Is your banking job in danger of being moved to a 'low cost location'? Maybe. Since the early years of the 21st century, investment banks have been moving technology roles to offshore locations either by creating their own 'Centres of Excellence (COE)' or using vendors in those places.
I know, because I've been involved with offshoring in banking for 20 years. Singapore was one of the first COE locations I helped deploy to in 2006, but as banks competed with each other over talent, employee compensation there shot through the roof. The building owners caught wind of this and thought “we’ll have some of that” and upped the rent. After that, Singapore quickly went from low cost to high cost and the banks started building teams in India and Poland.
It's not just Singapore. Plenty of places that begin life as low cost experience rising costs as more and more banks move in. My prediction is therefore that costs will rise India and Poland too and that banks will move on again.
In my career I've had the privilege of working with some very talented people in offshore locations, but I've also had to inform a lot of people that their jobs were moving overseas. From this experience, I think there are five leading indicators that your technology job will soon be moving somewhere cheaper.
1. You don't stand out from the ginormous crowd
There are about 18.2 million software developers worldwide, a number that is due to rise to 26.4 million by 2019. By the end of 2018, India is predicted to have more developers than the U.S. increasing its developer population from 2.75 million to 5.2 million, an increase of nearly 90%.
If you play the numbers game, then it does not good. But you can increase your odds by building skills in emerging and demanded for technologies. Think: cloud, AI, big data and data science, cybersecurity, blockChain and crypto-currencies. If this isn't you, do you need to up-skill and move to a fintech firm?
2. You're always behind a screen
If you don’t meet your clients (either internally or externally) face-to-face regularly, then to be frank, what’s the point of you being seated in a high cost location with them? Create tighter relationships with your clients, see them regularly in person. Make yourself indispensable to them. When your boss comes hunting, they will have your back.
3. You're not a highly functioning and specialist of the team
Does your business knowledge have a high value of return for the bank at the moment? Do you have specialist knowledge in regulatory change? Does the area you work for provide technology for a critical business function that requires detailed knowledge i.e. risk & compliance?
If the answers are no and you work in an area that's the same across all banks then you may be at risk of being offshored or your functional area being outsourced to a vendor.

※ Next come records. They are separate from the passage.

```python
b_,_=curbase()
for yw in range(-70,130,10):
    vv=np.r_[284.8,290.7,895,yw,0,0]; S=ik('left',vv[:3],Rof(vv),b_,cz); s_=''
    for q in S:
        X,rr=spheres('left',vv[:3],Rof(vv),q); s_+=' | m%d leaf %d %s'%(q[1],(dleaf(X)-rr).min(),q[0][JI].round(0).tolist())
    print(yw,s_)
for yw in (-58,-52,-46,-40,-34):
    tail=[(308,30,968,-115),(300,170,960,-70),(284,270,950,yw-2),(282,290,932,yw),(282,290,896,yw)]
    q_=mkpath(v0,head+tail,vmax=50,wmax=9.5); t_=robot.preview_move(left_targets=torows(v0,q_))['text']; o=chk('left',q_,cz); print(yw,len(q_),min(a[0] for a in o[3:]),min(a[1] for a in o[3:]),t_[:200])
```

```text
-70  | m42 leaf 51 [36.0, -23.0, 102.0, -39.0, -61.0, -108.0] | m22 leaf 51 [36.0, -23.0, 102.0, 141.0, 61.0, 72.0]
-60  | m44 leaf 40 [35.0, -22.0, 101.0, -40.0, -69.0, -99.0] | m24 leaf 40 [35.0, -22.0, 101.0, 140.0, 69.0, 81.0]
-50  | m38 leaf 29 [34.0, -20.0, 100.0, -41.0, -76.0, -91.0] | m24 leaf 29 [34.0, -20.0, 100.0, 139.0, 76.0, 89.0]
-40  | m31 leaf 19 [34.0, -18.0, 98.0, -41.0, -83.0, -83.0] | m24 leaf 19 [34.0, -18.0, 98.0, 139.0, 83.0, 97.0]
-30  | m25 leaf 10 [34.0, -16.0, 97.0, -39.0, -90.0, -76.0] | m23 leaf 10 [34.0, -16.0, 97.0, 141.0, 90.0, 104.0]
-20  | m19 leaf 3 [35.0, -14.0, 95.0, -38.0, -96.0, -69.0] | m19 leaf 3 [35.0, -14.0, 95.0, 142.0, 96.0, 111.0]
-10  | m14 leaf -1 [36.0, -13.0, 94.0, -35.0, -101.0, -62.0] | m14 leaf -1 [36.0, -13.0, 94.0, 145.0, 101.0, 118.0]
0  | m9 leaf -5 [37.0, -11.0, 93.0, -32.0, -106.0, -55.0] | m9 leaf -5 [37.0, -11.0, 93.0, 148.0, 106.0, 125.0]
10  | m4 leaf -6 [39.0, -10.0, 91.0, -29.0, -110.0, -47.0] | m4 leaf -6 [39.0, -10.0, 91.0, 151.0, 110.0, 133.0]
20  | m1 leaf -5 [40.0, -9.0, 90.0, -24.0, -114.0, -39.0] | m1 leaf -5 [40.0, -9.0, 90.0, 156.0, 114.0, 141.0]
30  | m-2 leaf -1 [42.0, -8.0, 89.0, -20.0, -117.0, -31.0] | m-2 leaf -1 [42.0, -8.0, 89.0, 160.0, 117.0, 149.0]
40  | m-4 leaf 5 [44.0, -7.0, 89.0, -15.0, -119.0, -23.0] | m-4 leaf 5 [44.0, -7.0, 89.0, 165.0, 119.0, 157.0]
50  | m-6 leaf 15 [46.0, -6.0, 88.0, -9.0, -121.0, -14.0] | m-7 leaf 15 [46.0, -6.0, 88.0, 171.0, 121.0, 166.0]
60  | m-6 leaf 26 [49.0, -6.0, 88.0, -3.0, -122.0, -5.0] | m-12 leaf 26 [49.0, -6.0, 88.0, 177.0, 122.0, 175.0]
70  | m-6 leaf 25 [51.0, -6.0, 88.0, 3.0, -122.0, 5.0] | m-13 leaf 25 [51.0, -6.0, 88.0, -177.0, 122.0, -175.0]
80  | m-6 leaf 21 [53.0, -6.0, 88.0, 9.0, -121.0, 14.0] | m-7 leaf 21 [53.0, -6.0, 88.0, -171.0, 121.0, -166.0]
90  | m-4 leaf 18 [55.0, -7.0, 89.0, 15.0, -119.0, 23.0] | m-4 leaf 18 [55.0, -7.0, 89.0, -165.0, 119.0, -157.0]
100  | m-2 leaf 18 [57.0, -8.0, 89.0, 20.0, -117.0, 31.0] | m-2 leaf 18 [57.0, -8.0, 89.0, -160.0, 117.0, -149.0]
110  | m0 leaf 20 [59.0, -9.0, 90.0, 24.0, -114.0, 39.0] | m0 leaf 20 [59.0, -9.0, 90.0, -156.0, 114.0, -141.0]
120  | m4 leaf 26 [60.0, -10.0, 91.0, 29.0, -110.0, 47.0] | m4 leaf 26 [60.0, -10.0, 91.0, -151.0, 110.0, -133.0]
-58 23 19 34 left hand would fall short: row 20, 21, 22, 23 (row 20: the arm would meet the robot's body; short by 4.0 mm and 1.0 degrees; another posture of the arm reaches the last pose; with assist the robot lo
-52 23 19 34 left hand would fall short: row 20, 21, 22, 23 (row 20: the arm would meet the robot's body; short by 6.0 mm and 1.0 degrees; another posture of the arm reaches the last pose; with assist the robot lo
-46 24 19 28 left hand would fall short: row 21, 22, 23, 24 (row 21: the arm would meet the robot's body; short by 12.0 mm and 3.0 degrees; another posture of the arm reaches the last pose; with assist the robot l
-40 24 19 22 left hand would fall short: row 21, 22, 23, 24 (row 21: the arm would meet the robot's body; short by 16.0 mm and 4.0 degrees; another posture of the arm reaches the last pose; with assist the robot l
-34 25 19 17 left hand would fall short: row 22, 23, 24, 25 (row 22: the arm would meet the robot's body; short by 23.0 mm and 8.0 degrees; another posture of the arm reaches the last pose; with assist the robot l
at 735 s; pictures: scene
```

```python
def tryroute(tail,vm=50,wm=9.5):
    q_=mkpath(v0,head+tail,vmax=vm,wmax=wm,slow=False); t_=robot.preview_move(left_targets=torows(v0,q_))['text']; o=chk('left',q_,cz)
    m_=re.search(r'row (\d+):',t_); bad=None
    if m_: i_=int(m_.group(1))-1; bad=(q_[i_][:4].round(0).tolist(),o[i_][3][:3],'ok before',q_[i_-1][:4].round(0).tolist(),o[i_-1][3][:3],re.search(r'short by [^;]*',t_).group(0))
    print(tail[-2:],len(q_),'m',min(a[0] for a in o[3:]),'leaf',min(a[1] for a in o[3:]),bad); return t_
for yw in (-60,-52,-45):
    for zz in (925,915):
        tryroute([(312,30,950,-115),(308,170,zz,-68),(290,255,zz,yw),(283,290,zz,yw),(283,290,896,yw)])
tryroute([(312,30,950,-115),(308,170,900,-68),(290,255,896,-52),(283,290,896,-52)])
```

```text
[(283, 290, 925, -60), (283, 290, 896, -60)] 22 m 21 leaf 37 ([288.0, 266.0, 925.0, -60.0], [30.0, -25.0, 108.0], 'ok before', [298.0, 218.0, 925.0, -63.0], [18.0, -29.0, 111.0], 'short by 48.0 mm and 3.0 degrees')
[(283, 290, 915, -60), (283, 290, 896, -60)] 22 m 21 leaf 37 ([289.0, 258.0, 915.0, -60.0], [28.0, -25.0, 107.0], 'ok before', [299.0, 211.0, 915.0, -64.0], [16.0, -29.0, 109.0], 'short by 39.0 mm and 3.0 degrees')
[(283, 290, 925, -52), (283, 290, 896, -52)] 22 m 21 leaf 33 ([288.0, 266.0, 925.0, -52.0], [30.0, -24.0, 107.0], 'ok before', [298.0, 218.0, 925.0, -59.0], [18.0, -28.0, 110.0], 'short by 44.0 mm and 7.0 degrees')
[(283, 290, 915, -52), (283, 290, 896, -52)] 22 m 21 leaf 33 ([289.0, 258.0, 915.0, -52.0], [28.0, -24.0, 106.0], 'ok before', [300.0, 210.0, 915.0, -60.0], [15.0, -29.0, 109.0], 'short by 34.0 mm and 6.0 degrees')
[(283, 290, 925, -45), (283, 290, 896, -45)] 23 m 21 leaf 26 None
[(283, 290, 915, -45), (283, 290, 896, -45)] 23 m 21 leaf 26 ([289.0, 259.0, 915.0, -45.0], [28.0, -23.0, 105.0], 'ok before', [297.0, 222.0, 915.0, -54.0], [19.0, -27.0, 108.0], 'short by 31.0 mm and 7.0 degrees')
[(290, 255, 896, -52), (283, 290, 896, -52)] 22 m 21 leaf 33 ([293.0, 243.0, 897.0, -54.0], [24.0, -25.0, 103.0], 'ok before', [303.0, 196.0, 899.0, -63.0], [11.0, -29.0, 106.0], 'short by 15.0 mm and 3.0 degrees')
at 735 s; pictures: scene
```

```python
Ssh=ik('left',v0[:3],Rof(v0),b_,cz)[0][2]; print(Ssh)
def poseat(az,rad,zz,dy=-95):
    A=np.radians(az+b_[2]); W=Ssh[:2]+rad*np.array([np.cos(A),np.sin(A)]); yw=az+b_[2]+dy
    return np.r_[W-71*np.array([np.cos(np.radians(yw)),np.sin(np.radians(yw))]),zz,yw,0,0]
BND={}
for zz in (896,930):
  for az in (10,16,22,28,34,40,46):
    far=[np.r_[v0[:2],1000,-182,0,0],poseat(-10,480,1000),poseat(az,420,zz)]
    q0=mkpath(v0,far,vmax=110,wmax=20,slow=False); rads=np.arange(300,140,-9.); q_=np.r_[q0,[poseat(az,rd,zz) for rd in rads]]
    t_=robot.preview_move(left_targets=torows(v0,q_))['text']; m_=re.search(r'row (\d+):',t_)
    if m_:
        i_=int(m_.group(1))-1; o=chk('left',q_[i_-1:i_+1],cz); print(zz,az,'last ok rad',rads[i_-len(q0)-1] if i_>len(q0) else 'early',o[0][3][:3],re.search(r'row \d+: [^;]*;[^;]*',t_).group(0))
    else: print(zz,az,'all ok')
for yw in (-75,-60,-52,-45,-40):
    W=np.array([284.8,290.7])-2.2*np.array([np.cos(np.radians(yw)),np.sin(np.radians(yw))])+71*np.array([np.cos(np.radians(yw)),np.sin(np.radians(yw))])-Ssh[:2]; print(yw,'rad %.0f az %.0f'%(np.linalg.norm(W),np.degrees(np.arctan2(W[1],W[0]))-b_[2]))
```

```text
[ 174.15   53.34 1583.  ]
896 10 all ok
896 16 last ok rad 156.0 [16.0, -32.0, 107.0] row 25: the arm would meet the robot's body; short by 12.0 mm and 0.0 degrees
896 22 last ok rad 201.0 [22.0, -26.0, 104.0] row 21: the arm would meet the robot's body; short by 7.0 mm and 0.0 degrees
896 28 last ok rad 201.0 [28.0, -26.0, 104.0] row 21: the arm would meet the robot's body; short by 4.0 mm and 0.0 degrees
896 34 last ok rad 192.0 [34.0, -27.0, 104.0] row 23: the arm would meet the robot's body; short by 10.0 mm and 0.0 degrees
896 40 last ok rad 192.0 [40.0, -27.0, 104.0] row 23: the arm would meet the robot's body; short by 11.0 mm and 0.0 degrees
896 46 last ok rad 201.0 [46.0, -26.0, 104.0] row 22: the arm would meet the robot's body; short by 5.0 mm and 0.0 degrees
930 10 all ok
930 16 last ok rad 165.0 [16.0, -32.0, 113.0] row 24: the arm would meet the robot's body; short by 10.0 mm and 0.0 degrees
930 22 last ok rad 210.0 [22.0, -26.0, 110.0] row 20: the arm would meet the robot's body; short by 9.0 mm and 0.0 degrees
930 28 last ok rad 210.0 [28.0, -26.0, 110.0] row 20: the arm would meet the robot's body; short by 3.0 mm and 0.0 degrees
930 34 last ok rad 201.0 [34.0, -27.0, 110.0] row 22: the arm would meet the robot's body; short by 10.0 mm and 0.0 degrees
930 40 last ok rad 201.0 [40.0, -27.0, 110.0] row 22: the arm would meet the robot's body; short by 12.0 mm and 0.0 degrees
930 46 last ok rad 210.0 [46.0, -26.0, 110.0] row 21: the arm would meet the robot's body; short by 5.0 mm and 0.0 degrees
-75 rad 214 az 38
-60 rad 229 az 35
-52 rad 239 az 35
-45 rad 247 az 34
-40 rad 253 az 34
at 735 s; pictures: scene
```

4. Most of your team are elsewhere
If you're a senior leader and most of your team are now offshored then you may want to assess your situation. What is your span of control? Does it justify you yourself being in a high cost location? Maybe not.
5. Your boss looks shifty
Ask your boss if there is a risk of your role being offshored. In my experience calling someone out and watching their tone, language and body language should be able to tell you what’s planned. I know If someone had asked me outright, I would have looked very uncomfortable. I suspect most people are similar.